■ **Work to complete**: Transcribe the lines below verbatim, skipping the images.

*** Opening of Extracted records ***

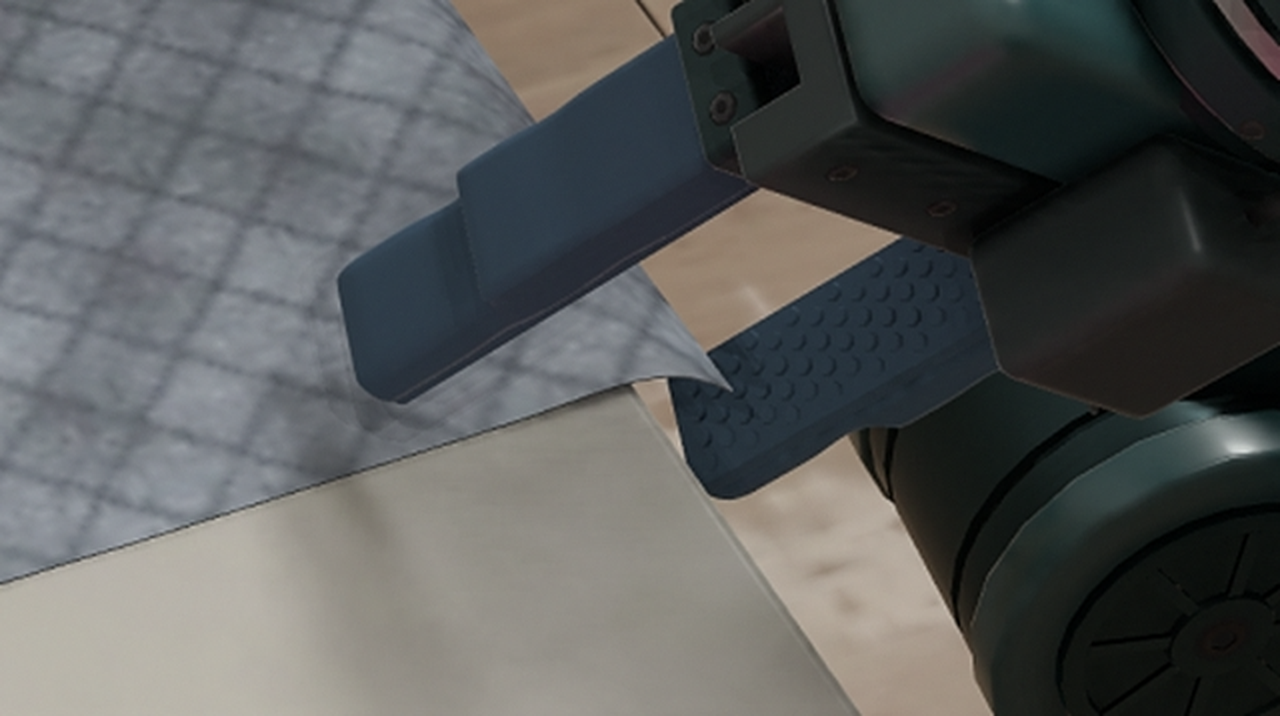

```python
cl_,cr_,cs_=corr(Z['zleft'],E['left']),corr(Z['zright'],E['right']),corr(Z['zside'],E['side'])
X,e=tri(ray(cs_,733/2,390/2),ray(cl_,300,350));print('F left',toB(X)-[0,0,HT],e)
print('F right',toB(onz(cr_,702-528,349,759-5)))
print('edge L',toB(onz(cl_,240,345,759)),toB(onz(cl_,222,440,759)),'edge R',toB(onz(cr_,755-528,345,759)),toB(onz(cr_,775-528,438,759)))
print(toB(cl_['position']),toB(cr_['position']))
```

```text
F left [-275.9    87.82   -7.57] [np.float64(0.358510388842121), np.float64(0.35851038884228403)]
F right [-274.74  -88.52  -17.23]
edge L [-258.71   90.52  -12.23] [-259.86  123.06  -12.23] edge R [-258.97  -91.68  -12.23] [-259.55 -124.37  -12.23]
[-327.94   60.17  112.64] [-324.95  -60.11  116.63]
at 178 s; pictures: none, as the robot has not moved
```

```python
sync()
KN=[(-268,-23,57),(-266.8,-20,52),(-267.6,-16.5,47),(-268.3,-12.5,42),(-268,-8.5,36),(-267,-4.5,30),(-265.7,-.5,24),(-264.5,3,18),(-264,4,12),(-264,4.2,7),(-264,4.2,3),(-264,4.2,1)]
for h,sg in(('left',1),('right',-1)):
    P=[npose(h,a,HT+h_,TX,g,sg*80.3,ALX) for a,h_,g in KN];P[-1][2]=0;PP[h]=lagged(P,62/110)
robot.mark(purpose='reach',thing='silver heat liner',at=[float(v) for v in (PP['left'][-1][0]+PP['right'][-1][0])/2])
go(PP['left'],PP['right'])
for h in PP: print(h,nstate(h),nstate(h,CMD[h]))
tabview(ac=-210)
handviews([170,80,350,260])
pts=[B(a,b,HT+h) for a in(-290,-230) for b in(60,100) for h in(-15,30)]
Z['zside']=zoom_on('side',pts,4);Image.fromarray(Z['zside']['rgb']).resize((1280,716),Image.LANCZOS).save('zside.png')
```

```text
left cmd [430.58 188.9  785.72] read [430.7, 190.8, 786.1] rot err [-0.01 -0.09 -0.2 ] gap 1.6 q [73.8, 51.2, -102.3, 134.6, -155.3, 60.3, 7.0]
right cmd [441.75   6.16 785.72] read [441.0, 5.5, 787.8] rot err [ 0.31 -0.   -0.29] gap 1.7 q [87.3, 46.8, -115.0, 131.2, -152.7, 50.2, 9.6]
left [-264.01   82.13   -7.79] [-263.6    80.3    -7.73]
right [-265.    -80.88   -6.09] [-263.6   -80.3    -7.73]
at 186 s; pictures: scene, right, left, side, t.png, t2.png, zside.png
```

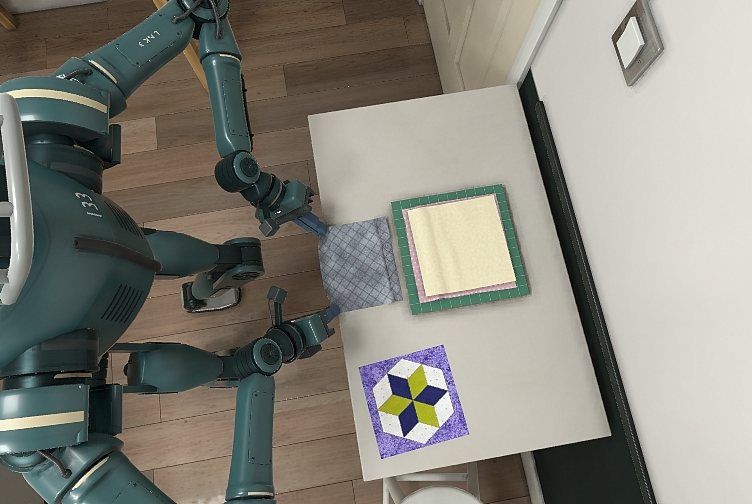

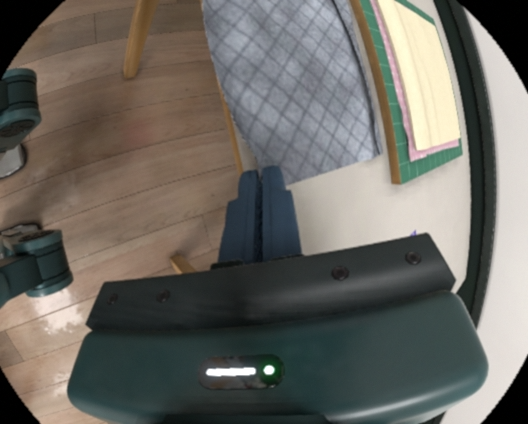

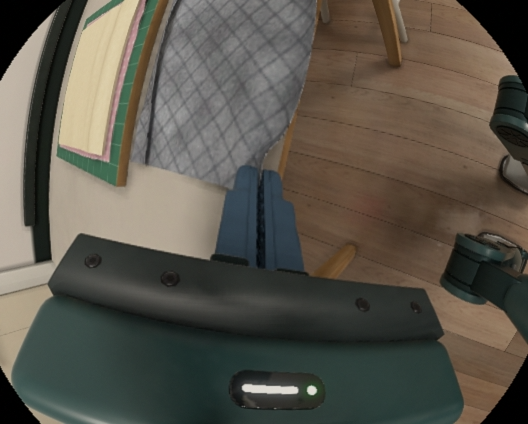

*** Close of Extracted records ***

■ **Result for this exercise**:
```python
cl_,cr_,cs_=corr(Z['zleft'],E['left']),corr(Z['zright'],E['right']),corr(Z['zside'],E['side'])
X,e=tri(ray(cs_,733/2,390/2),ray(cl_,300,350));print('F left',toB(X)-[0,0,HT],e)
print('F right',toB(onz(cr_,702-528,349,759-5)))
print('edge L',toB(onz(cl_,240,345,759)),toB(onz(cl_,222,440,759)),'edge R',toB(onz(cr_,755-528,345,759)),toB(onz(cr_,775-528,438,759)))
print(toB(cl_['position']),toB(cr_['position']))
```

```text
F left [-275.9    87.82   -7.57] [np.float64(0.358510388842121), np.float64(0.35851038884228403)]
F right [-274.74  -88.52  -17.23]
edge L [-258.71   90.52  -12.23] [-259.86  123.06  -12.23] edge R [-258.97  -91.68  -12.23] [-259.55 -124.37  -12.23]
[-327.94   60.17  112.64] [-324.95  -60.11  116.63]
at 178 s; pictures: none, as the robot has not moved
```

```python
sync()
KN=[(-268,-23,57),(-266.8,-20,52),(-267.6,-16.5,47),(-268.3,-12.5,42),(-268,-8.5,36),(-267,-4.5,30),(-265.7,-.5,24),(-264.5,3,18),(-264,4,12),(-264,4.2,7),(-264,4.2,3),(-264,4.2,1)]
for h,sg in(('left',1),('right',-1)):
    P=[npose(h,a,HT+h_,TX,g,sg*80.3,ALX) for a,h_,g in KN];P[-1][2]=0;PP[h]=lagged(P,62/110)
robot.mark(purpose='reach',thing='silver heat liner',at=[float(v) for v in (PP['left'][-1][0]+PP['right'][-1][0])/2])
go(PP['left'],PP['right'])
for h in PP: print(h,nstate(h),nstate(h,CMD[h]))
tabview(ac=-210)
handviews([170,80,350,260])
pts=[B(a,b,HT+h) for a in(-290,-230) for b in(60,100) for h in(-15,30)]
Z['zside']=zoom_on('side',pts,4);Image.fromarray(Z['zside']['rgb']).resize((1280,716),Image.LANCZOS).save('zside.png')
```

```text
left cmd [430.58 188.9  785.72] read [430.7, 190.8, 786.1] rot err [-0.01 -0.09 -0.2 ] gap 1.6 q [73.8, 51.2, -102.3, 134.6, -155.3, 60.3, 7.0]
right cmd [441.75   6.16 785.72] read [441.0, 5.5, 787.8] rot err [ 0.31 -0.   -0.29] gap 1.7 q [87.3, 46.8, -115.0, 131.2, -152.7, 50.2, 9.6]
left [-264.01   82.13   -7.79] [-263.6    80.3    -7.73]
right [-265.    -80.88   -6.09] [-263.6   -80.3    -7.73]
at 186 s; pictures: scene, right, left, side, t.png, t2.png, zside.png
```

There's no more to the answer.